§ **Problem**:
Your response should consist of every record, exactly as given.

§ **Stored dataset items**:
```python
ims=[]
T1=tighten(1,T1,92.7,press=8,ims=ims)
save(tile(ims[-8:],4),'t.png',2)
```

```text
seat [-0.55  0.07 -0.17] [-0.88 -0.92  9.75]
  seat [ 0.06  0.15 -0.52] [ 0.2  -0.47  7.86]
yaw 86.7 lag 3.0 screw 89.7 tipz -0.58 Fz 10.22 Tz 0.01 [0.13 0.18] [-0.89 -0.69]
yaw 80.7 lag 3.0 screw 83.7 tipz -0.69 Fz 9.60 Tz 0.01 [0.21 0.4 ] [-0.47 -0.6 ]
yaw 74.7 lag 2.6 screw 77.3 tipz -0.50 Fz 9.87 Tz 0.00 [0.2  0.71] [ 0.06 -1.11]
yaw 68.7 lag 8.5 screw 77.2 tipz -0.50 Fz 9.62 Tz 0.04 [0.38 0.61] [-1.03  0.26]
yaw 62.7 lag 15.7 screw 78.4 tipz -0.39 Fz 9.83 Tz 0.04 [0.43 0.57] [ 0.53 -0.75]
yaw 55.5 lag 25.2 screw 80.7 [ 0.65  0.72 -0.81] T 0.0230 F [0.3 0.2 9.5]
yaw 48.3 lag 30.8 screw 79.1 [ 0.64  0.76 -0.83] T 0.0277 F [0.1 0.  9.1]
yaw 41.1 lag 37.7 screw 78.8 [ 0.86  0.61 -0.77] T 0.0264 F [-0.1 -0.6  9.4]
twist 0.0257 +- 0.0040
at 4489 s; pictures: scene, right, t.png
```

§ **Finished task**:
```python
ims=[]
T1=tighten(1,T1,92.7,press=8,ims=ims)
save(tile(ims[-8:],4),'t.png',2)
```

```text
seat [-0.55  0.07 -0.17] [-0.88 -0.92  9.75]
  seat [ 0.06  0.15 -0.52] [ 0.2  -0.47  7.86]
yaw 86.7 lag 3.0 screw 89.7 tipz -0.58 Fz 10.22 Tz 0.01 [0.13 0.18] [-0.89 -0.69]
yaw 80.7 lag 3.0 screw 83.7 tipz -0.69 Fz 9.60 Tz 0.01 [0.21 0.4 ] [-0.47 -0.6 ]
yaw 74.7 lag 2.6 screw 77.3 tipz -0.50 Fz 9.87 Tz 0.00 [0.2  0.71] [ 0.06 -1.11]
yaw 68.7 lag 8.5 screw 77.2 tipz -0.50 Fz 9.62 Tz 0.04 [0.38 0.61] [-1.03  0.26]
yaw 62.7 lag 15.7 screw 78.4 tipz -0.39 Fz 9.83 Tz 0.04 [0.43 0.57] [ 0.53 -0.75]
yaw 55.5 lag 25.2 screw 80.7 [ 0.65  0.72 -0.81] T 0.0230 F [0.3 0.2 9.5]
yaw 48.3 lag 30.8 screw 79.1 [ 0.64  0.76 -0.83] T 0.0277 F [0.1 0.  9.1]
yaw 41.1 lag 37.7 screw 78.8 [ 0.86  0.61 -0.77] T 0.0264 F [-0.1 -0.6  9.4]
twist 0.0257 +- 0.0040
at 4489 s; pictures: scene, right, t.png
```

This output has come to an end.